American film director (1891–1971)

Burton Fred Gillett (October 15, 1891 – December 28, 1971) was an American director of animated films. He is particularly noted for his direction of early Mickey Mouse and Silly Symphony cartoons for Walt Disney Productions.

After a couple jobs as a newspaper cartoonist, Gillett entered the animated cartoon industry during its early beginnings in New York. He animated popular characters like Mutt and Jeff, Koko the Clown, Krazy Kat, and Felix the Cat with a variety of pioneer cartoonists. At one point he briefly ran his own studio, Associated Animators. Gillett moved to Los Angeles was recruited as an animator at Disney, eventually being promoted to layout artist and after as one of Disney's first dedicated directors.

Gillett was offered a job at The Van Beuren Corporation to supervise the entire operation of its cartoon facility and upgrade its output to compete with Disney.
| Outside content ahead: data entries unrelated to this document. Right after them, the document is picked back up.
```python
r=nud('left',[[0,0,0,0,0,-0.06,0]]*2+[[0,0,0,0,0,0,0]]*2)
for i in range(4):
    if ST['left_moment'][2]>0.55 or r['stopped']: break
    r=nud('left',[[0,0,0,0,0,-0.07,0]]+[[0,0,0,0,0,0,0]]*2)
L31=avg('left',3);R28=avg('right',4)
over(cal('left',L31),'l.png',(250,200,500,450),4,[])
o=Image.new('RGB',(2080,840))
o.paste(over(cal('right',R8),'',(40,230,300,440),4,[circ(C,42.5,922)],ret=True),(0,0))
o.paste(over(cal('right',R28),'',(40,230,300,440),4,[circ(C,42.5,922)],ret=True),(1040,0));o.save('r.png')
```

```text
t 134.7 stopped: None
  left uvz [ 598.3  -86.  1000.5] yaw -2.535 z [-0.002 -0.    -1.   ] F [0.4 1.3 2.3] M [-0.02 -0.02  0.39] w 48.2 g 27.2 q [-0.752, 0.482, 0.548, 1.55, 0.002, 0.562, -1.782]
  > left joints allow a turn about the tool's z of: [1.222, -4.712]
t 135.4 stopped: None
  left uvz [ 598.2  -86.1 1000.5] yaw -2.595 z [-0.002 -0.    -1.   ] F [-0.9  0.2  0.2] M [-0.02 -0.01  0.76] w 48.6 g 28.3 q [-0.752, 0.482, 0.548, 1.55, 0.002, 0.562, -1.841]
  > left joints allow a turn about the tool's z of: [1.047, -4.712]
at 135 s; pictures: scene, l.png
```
This stint came with multiple production issues from Gillett's alleged arrogance and erratic direction methods, which brought on some of the earliest union activity in the animation industry until the studio closed in 1936. After another directorial stint at Disney, among a couple other short jobs, Gillett left the animation industry in 1939.
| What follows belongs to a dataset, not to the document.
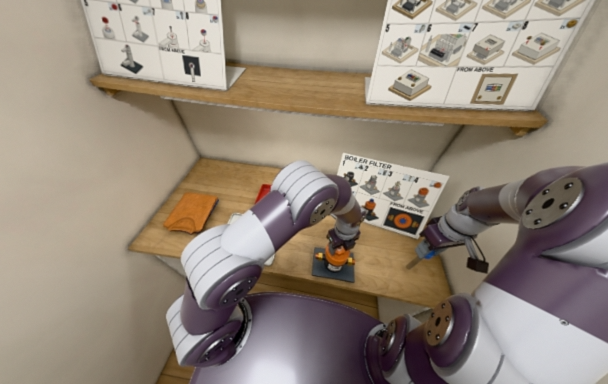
Gillett's most famous contributions to animation were for Disney, particularly on the 1932 short film Flowers and Trees and the 1933 short film Three Little Pigs. Both films won the Academy Award for Best Animated Short Film and were selected for inclusion in the National Film Registry.

==Early life==
Born in Elmira, New York to Lewis Martin Gillett and Fra McClure, Gillett moved to Pennsylvania during his high school years, where his early artistic contributions included multiple issues in the amateur artists page of Judge magazine, one of which won him a prize in a drawing contest. Subsequently, Gillett traveled to New York to study at the Art Students League. The 1910 U.S. Census lists him as living in both Connellsville, Pennsylvania and New York City, working as a cashier for a lumber company.

==Career==

=== Early career ===
Burt Gillett started his creative career contributing cartoons to The Connellsville News, then became the head of the Newburgh Daily News' art department in 1912. Gillett moved careers from newspaper cartooning to animation in 1918 when he was employed by the International Film Service, an early animation studio under the ownership of William Randolph Hearst and the supervision of Gregory La Cava. The studio had been formed in 1915 and first employed experienced animators Frank Moser and William Nolan. By July of the same year, the studio shut down, and Gillett relocated to The Mutt and Jeff Film Company, headed by Charles Bowers, with animation veteran Raoul Barré joining soon after, causing the studio to be renamed Barré-Bowers. Gillett had been hired among a group of notable co-workers like Jack King, Izzy Klein, Walter Lantz, Ben Sharpsteen and Vernon Stallings. He switched between these two jobs in brief periods, working at Hearst's reopened studio in 1919 and moving back to the old Barré-Bowers studio in 1921 after IFS shut its doors. Barré-Bowers studio was renamed Jefferson Film Corporation, supervised by Dick Friel, then Gillett briefly assumed directorial duties before the studio shuttered in 1922.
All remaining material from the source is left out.